« Il y a une fatalité unique qui est la mort et en dehors de quoi il n'y a plus de fatalité. Dans l'espace de temps qui va de la naissance à la mort, rien n'est fixé : on peut tout changer et même arrêter la guerre et même maintenir la paix, si on le veut assez, beaucoup et longtemps. »
(Camus Carnets septembre 39)
Soulignons, on en a besoin : si on le veut assez, beaucoup et longtemps.
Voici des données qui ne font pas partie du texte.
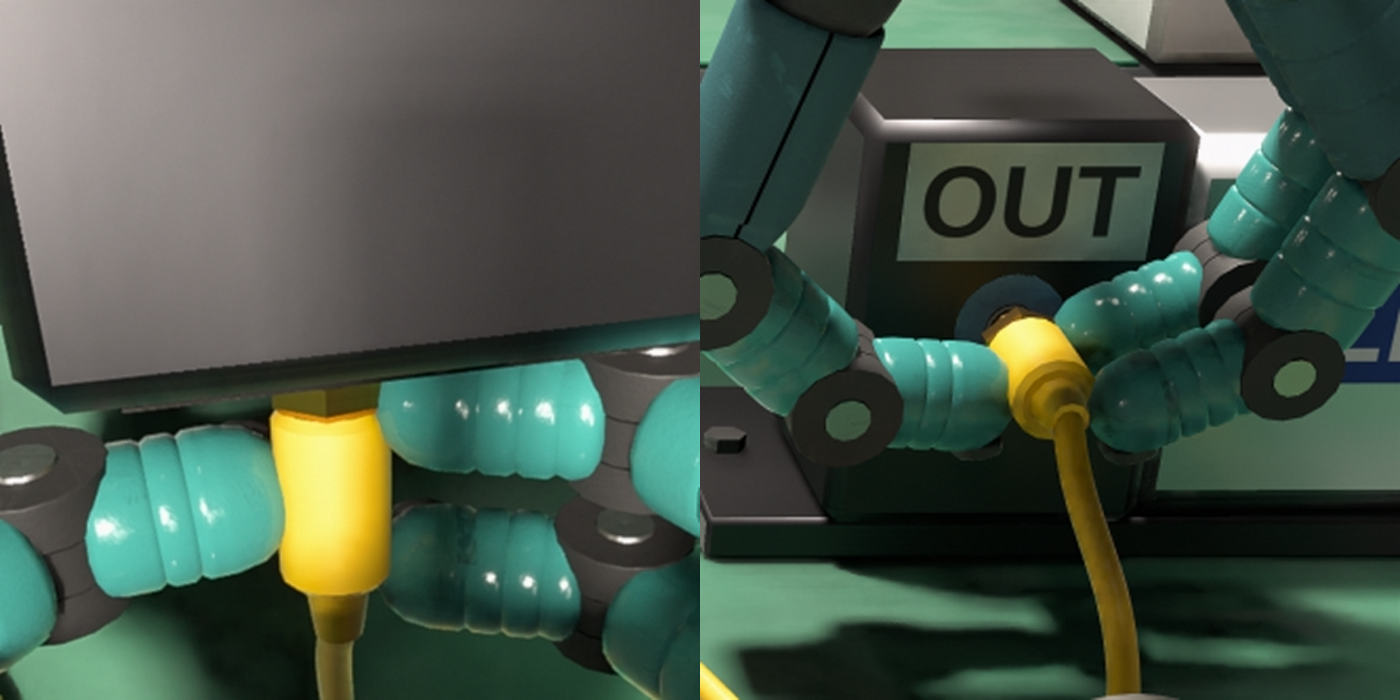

On voit ici Camus, après l'intense écoeurement qui l'a saisi en ce début de guerre, se ressaisir grâce à ses convictions existentialistes. On le voit faire appel au volontarisme contre la fatalité. Et aussi contre ses sentiments spontanés :
« Règle : chercher d'abord ce qu'il y a de valable dans chaque homme. »
Ce qu'il y a de valable dans chaque homme. Je souligne encore l'emploi du mot homme*, en le mettant en regard d'une phrase dans les citations de la dernière fois : Cette haine et cette violence qu'on sent déjà monter chez les êtres.
J'ai un peu l'impression que quand il accuse les défauts, il hésite à parler d'hommes. D'où cet emploi, rare chez lui, du mot être : histoire de diluer la responsabilité. Mais si un humain se ressaisit, qu'on puisse trouver chez lui du valable, alors il mérite à nouveau qu'on dise de lui : c'est un homme.
Je suis féministe convaincue certes, mais pas du genre à dénigrer pour autant tous les hommes. Cependant je dois dire que je suis agacée, chez Camus, par l'impensé sur ce point du rapport des genres, son manque de recul sur un phallocentrisme tranquille.
Bon question d'époque bien sûr, et aussi de formation philosophique au contact des philosophes grecs, pour qui la pensée, l'honneur, la dignité c'est un truc de mec …
... Sauf que : les guerres qu'il y a sur le feu, ce sont des hommes ou des femmes qui les ont initiées ? Je dis ça je dis rien.
En conclusion : la haine et la violence, les femmes n'y échappent pas certes, mais souligner ce qu'il y a de valable dans chaque homme, ça vaut aussi pour chaque femme.